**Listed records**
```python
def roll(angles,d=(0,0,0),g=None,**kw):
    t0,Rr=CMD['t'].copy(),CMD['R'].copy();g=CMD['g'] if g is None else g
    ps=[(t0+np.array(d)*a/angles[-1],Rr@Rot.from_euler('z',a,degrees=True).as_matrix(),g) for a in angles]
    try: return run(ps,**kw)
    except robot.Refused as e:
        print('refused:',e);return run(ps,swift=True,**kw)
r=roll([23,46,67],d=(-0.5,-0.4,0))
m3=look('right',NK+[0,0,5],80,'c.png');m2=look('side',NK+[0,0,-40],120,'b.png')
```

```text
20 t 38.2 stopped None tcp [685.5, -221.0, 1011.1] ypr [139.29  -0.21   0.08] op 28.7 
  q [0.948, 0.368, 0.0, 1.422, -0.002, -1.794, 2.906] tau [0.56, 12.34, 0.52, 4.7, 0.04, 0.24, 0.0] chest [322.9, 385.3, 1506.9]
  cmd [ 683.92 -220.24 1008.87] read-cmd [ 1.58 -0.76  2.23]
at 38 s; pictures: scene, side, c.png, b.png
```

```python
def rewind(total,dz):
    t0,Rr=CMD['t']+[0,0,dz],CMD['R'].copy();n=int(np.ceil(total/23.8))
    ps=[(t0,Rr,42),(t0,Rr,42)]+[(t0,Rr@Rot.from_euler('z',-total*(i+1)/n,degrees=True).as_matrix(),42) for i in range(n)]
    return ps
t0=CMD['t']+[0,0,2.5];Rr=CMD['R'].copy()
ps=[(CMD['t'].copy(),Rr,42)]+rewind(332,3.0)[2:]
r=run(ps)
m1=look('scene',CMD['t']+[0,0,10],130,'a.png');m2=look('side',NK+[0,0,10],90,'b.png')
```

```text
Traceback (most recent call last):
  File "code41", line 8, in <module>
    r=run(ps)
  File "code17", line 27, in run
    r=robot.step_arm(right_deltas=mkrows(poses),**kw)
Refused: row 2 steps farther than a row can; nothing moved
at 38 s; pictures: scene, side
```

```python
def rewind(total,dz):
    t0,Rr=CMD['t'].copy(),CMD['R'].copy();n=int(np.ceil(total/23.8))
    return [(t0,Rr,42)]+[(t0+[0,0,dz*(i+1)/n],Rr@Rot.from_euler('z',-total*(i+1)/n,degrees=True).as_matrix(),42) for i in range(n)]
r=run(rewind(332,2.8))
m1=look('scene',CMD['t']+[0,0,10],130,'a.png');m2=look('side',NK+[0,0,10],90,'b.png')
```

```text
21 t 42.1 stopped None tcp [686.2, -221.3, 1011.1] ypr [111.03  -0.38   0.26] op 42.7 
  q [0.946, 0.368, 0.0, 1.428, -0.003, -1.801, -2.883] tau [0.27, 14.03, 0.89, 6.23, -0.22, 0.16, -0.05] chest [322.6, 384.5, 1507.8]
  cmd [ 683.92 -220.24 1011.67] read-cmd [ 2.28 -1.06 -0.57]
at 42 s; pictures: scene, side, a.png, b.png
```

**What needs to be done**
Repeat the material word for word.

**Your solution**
```python
def roll(angles,d=(0,0,0),g=None,**kw):
    t0,Rr=CMD['t'].copy(),CMD['R'].copy();g=CMD['g'] if g is None else g
    ps=[(t0+np.array(d)*a/angles[-1],Rr@Rot.from_euler('z',a,degrees=True).as_matrix(),g) for a in angles]
    try: return run(ps,**kw)
    except robot.Refused as e:
        print('refused:',e);return run(ps,swift=True,**kw)
r=roll([23,46,67],d=(-0.5,-0.4,0))
m3=look('right',NK+[0,0,5],80,'c.png');m2=look('side',NK+[0,0,-40],120,'b.png')
```

```text
20 t 38.2 stopped None tcp [685.5, -221.0, 1011.1] ypr [139.29  -0.21   0.08] op 28.7 
  q [0.948, 0.368, 0.0, 1.422, -0.002, -1.794, 2.906] tau [0.56, 12.34, 0.52, 4.7, 0.04, 0.24, 0.0] chest [322.9, 385.3, 1506.9]
  cmd [ 683.92 -220.24 1008.87] read-cmd [ 1.58 -0.76  2.23]
at 38 s; pictures: scene, side, c.png, b.png
```

```python
def rewind(total,dz):
    t0,Rr=CMD['t']+[0,0,dz],CMD['R'].copy();n=int(np.ceil(total/23.8))
    ps=[(t0,Rr,42),(t0,Rr,42)]+[(t0,Rr@Rot.from_euler('z',-total*(i+1)/n,degrees=True).as_matrix(),42) for i in range(n)]
    return ps
t0=CMD['t']+[0,0,2.5];Rr=CMD['R'].copy()
ps=[(CMD['t'].copy(),Rr,42)]+rewind(332,3.0)[2:]
r=run(ps)
m1=look('scene',CMD['t']+[0,0,10],130,'a.png');m2=look('side',NK+[0,0,10],90,'b.png')
```

```text
Traceback (most recent call last):
  File "code41", line 8, in <module>
    r=run(ps)
  File "code17", line 27, in run
    r=robot.step_arm(right_deltas=mkrows(poses),**kw)
Refused: row 2 steps farther than a row can; nothing moved
at 38 s; pictures: scene, side
```

```python
def rewind(total,dz):
    t0,Rr=CMD['t'].copy(),CMD['R'].copy();n=int(np.ceil(total/23.8))
    return [(t0,Rr,42)]+[(t0+[0,0,dz*(i+1)/n],Rr@Rot.from_euler('z',-total*(i+1)/n,degrees=True).as_matrix(),42) for i in range(n)]
r=run(rewind(332,2.8))
m1=look('scene',CMD['t']+[0,0,10],130,'a.png');m2=look('side',NK+[0,0,10],90,'b.png')
```

```text
21 t 42.1 stopped None tcp [686.2, -221.3, 1011.1] ypr [111.03  -0.38   0.26] op 42.7 
  q [0.946, 0.368, 0.0, 1.428, -0.003, -1.801, -2.883] tau [0.27, 14.03, 0.89, 6.23, -0.22, 0.16, -0.05] chest [322.6, 384.5, 1507.8]
  cmd [ 683.92 -220.24 1011.67] read-cmd [ 2.28 -1.06 -0.57]
at 42 s; pictures: scene, side, a.png, b.png
```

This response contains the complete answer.